Тогда на пенсию не выходили. Пенсии фактически не было. Да и оставить свое место врача по этому наглому, унизительному навету гордой тети Эсфири, врачу милостью Божьей, старых заветов и закалки, было нестерпимо. Едва ли кто мог бы в то время — борьбы с космополитизмом и «заговора врачей-убийц» — унять ее гонителей. Ее побивали камнями поношения. Такое случалось. Спасти побиваемого, отвести удар могло лишь чудо, подобное евангельскому. И оно свершилось на этот раз.
Уже давно я знаю тайну черного сундука. С тех пор, как мама родила младшего брата. Открылся сундук, и пролежавшее лет тридцать в нем чудесное приданое для новорожденного, приобретенное в Швейцарии или Америке, было доставлено на Ленинградское шоссе. Почему-то именно на этот раз она расставалась с содержимым сундука.

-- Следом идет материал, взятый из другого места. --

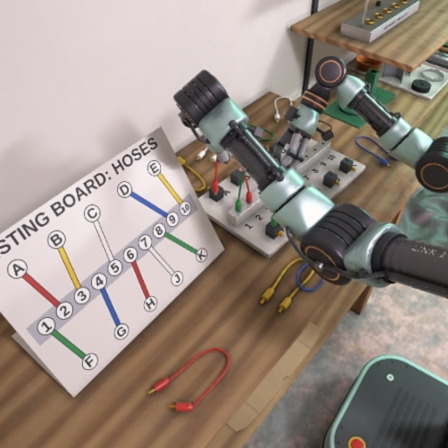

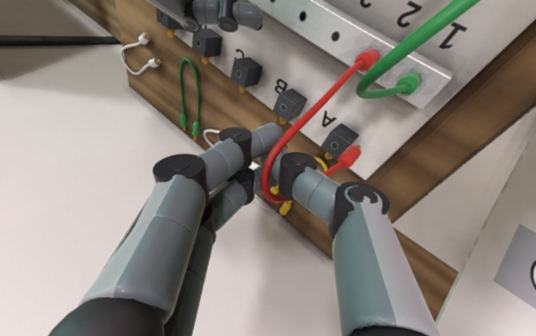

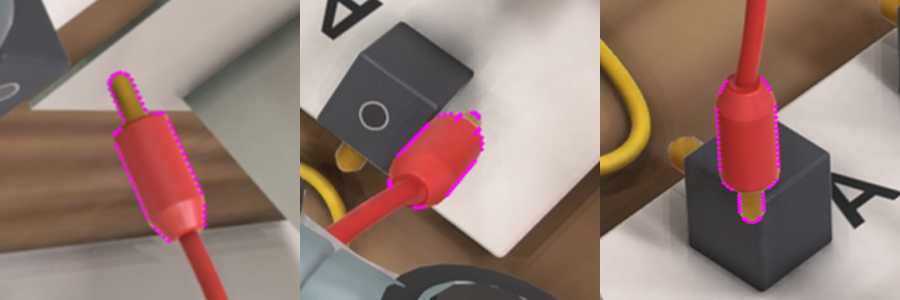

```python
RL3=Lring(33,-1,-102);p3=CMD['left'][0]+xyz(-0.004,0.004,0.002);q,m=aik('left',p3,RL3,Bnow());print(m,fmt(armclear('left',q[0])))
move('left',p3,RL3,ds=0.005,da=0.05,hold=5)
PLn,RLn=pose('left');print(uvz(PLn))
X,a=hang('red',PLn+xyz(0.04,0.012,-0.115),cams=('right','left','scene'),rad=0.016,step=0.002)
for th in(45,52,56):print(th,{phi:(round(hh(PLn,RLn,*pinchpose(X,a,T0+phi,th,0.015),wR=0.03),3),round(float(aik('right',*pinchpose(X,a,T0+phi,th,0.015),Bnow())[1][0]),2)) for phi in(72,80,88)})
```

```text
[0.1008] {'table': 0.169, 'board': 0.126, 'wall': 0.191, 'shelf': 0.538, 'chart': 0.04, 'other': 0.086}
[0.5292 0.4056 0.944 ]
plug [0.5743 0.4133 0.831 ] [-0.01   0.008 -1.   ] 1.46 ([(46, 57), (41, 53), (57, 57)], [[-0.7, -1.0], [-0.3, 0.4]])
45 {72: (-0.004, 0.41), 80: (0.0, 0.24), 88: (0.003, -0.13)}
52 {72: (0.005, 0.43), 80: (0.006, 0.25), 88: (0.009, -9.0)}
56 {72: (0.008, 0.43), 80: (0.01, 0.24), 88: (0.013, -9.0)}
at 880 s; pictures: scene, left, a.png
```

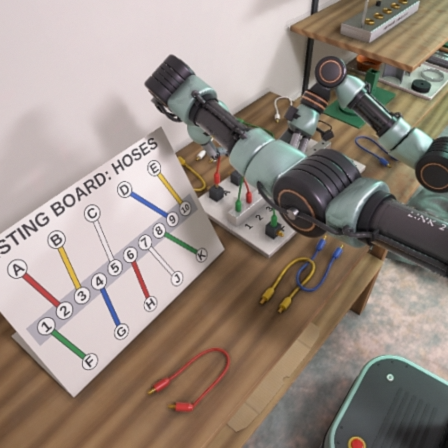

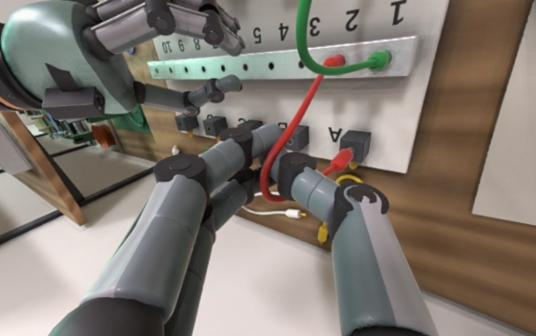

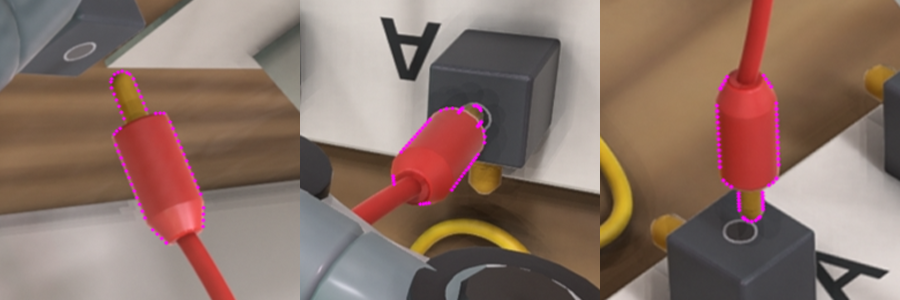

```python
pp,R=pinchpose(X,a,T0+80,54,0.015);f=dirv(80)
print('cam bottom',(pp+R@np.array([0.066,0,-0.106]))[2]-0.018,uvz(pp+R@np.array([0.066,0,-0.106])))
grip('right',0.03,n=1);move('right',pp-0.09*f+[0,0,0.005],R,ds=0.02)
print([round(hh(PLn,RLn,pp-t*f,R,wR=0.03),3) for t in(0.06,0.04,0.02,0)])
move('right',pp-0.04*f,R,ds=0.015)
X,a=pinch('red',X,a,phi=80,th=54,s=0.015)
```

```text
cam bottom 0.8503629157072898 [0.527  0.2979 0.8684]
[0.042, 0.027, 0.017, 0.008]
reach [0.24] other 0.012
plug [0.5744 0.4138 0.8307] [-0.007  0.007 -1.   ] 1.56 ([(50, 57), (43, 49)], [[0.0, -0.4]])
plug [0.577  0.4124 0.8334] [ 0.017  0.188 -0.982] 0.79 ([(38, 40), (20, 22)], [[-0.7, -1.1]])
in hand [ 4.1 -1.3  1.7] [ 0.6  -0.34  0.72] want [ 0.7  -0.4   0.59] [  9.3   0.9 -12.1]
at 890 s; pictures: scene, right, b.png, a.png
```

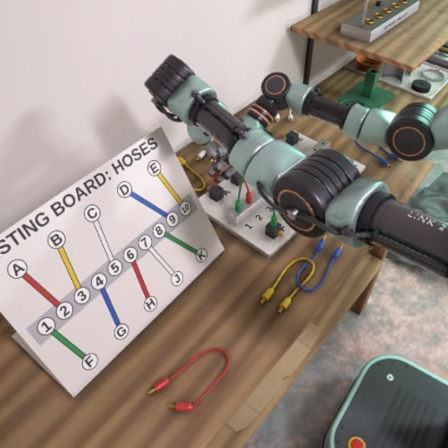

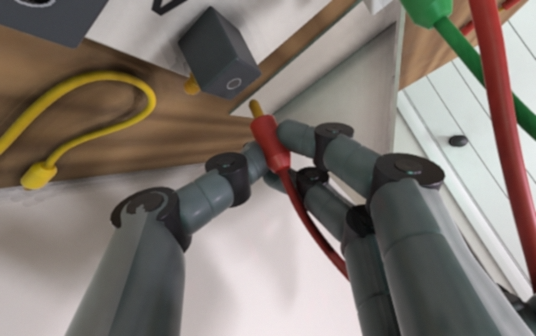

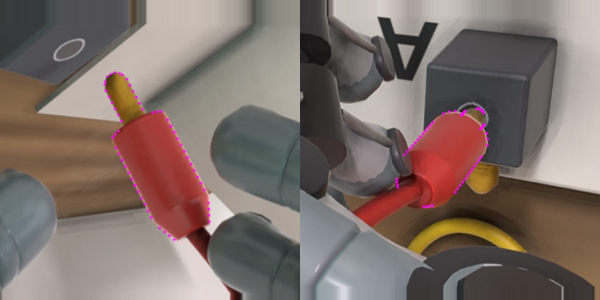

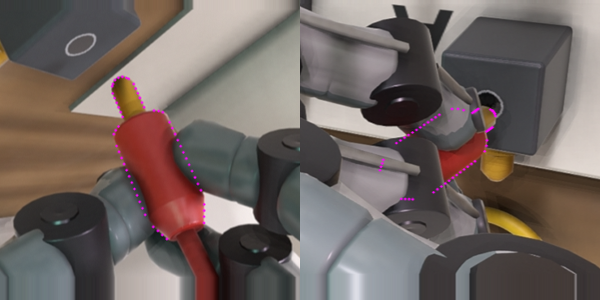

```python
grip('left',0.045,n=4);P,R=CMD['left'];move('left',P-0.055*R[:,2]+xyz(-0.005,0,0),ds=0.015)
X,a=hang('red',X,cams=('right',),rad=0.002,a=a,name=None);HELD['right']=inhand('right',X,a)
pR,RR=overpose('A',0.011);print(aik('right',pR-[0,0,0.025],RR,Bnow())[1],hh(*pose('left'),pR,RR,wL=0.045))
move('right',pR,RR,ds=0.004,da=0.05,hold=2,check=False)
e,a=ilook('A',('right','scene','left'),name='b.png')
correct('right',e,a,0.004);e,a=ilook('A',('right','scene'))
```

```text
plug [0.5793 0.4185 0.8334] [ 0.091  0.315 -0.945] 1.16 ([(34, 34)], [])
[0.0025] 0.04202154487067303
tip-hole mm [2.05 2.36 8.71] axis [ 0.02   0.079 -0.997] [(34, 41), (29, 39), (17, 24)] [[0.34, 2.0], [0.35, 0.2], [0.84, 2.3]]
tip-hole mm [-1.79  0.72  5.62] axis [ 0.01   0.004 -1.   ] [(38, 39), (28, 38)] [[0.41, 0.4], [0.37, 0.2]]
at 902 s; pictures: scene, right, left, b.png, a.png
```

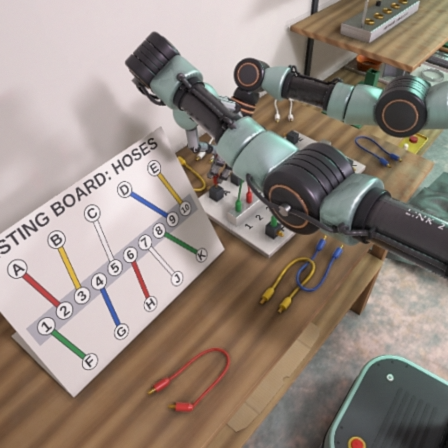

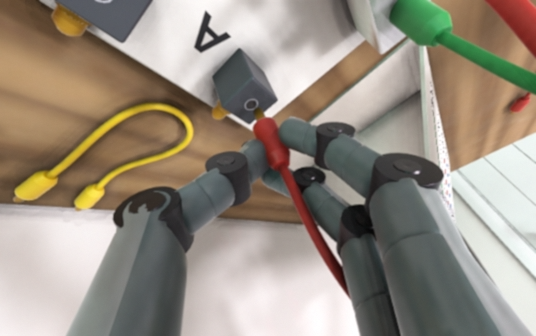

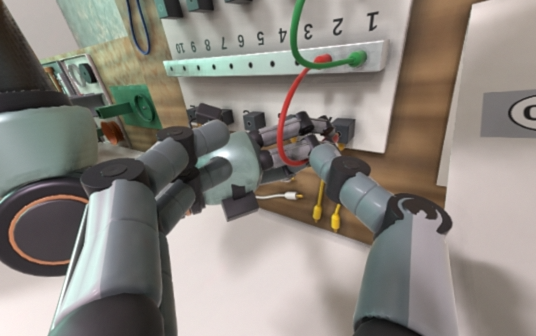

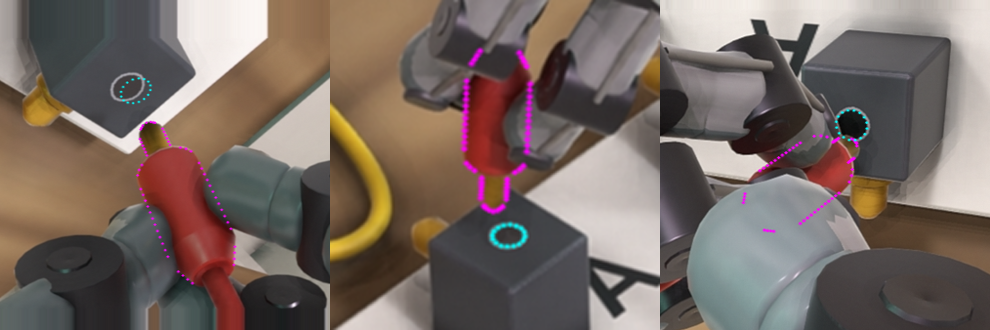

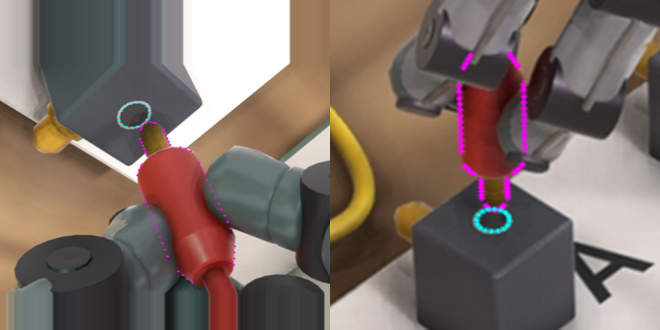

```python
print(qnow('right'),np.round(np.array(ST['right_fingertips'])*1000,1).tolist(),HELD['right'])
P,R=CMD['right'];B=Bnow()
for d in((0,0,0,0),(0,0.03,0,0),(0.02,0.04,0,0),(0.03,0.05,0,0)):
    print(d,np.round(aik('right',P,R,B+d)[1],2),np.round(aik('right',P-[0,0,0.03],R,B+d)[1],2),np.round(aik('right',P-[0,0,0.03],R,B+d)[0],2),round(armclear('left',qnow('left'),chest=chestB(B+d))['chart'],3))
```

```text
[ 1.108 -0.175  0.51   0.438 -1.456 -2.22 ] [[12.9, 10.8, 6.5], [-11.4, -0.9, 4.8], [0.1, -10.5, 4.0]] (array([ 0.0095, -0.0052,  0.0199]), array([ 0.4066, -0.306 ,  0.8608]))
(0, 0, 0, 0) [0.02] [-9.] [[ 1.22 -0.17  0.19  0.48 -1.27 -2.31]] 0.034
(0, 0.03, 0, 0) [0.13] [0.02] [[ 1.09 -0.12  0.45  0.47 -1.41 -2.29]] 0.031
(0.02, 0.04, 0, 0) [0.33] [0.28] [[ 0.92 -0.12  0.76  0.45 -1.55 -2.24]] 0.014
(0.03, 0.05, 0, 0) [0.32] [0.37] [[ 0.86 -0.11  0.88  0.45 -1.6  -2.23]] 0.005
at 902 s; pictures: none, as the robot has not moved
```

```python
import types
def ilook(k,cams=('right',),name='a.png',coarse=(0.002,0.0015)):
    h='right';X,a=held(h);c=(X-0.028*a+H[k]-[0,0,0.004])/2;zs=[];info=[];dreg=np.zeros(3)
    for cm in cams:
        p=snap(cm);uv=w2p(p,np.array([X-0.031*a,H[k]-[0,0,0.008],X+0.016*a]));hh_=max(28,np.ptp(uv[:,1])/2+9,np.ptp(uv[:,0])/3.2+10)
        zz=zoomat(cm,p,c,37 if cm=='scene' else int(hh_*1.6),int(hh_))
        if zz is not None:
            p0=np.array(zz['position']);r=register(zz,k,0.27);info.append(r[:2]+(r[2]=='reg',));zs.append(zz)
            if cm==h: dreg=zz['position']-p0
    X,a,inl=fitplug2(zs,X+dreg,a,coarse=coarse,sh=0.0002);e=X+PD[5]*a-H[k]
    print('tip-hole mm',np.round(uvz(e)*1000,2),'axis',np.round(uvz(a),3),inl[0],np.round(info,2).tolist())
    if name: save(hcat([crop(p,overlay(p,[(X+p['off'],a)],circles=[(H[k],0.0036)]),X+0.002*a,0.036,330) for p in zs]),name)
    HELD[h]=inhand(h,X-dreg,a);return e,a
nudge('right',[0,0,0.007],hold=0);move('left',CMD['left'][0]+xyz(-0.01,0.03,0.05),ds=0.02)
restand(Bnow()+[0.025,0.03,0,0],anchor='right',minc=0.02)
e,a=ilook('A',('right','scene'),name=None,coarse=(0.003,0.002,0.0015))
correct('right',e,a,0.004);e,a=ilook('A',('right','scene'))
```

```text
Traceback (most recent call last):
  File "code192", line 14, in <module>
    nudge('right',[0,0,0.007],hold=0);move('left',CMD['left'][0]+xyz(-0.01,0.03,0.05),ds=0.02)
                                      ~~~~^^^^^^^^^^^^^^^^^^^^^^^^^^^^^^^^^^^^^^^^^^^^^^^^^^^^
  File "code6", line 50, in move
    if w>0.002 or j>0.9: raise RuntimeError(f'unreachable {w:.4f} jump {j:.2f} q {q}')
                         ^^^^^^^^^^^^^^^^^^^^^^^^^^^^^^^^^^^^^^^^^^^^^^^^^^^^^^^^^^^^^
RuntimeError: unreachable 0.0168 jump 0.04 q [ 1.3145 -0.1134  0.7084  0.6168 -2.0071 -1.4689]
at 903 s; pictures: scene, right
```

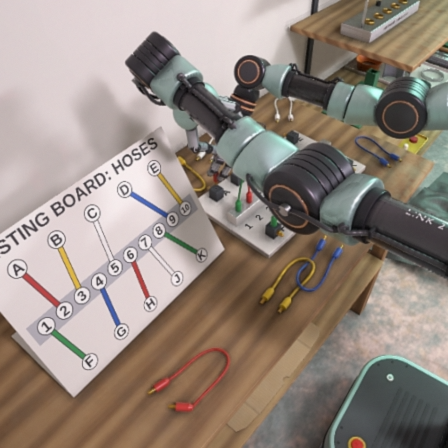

Молодой девушкой она сошлась с женатым человеком, что было отважно по тому времени и в той среде, где она выросла. Выехала с ним за границу, училась и жила в незаконном браке, дважды рожала, и дважды при неудачных родах ребенок погибал. Они вернулись на родину, и умная прабабушка, как говорили, «сделала хорошую мину», справила Эсфири приданое, дело оставалось за его разводом с прежней женой.
«Для развода без согласия жены или в ее отсутствие необходимо решение 100 раввинов из 3 округов. Хотя это не есть закон, но принято обычаем» — так гласило установление, оберегающее обычай.
Для успеха предприятия надо было, как считали бывалые люди, явиться в места и инстанции, к «100 раввинам из 3 округов», ведающим решением этого щекотливого, трудного вопроса, вместе с женщиной, которая фактически — твоя вторая жена. И вот тут тетя Эсфирь сплоховала. Из гордости ли, по какой другой причине, она предпочла, чтобы эти хождения по мукам осуществляло за нее подставное лицо — секретарша ее гражданского мужа, видного журналиста. Но пока со всеми перипетиями тянулась процедура развода, секретарша вошла в роль, освоилась, закрепилась и, когда был получен развод, оформила брак со своим шефом.
Неизвестно, как пережила тетя Эсфирь это предательство. Она уехала из Витебска в Москву, увезя черный сундук с собранным имуществом для своих погибших при родах незаконнорожденных младенцев.
В Москве, как я уже сказала, она была в числе врачей-учредителей детского отделения Канатчиковой дачи, возглавила отделение и на всю жизнь отдалась работе.
4
На вечере в школе я была — Каширой. По выданному ордеру мама купила мне майку практичного землистого цвета. В ней я выходила на сцену. «Я — Кашира — первенец ГОЭЛРО. Я работаю на подмосковном каменном угле».
Взявшись за руки с долговязым Волховстроем в майке, выкрашенной синими чернилами цвета гидроэнергии, и маленькой девочкой в сером школьном халатике — майки по мерке на нее не нашлось, — с этой маленькой Шатурой, скромно осевшей на торфе, мы хором произносили в притихший, зачарованный зал: «Коммунизм — это Советская власть плюс электрификация…»
Как все это было важно, как близко нам. «Wir bauen Motoren, wir bauen Traktoren», — уверяла нас старенькая пухлая немка на уроке. И это не смешило тогда нас.
Веление времени: «Мы строим!» — колдовские слова. И со всей готовностью вносим свою лепту — раз так надо, едим преимущественно одну пшенную кашу. Впрочем, если «дают» повидло, мы с братом, вымазав им кашу, гасим свет и воображаем, что лакомимся тортом, наглотавшись по утрам на трамвайной остановке дурманящих запахов кондитерской фабрики «Большевик».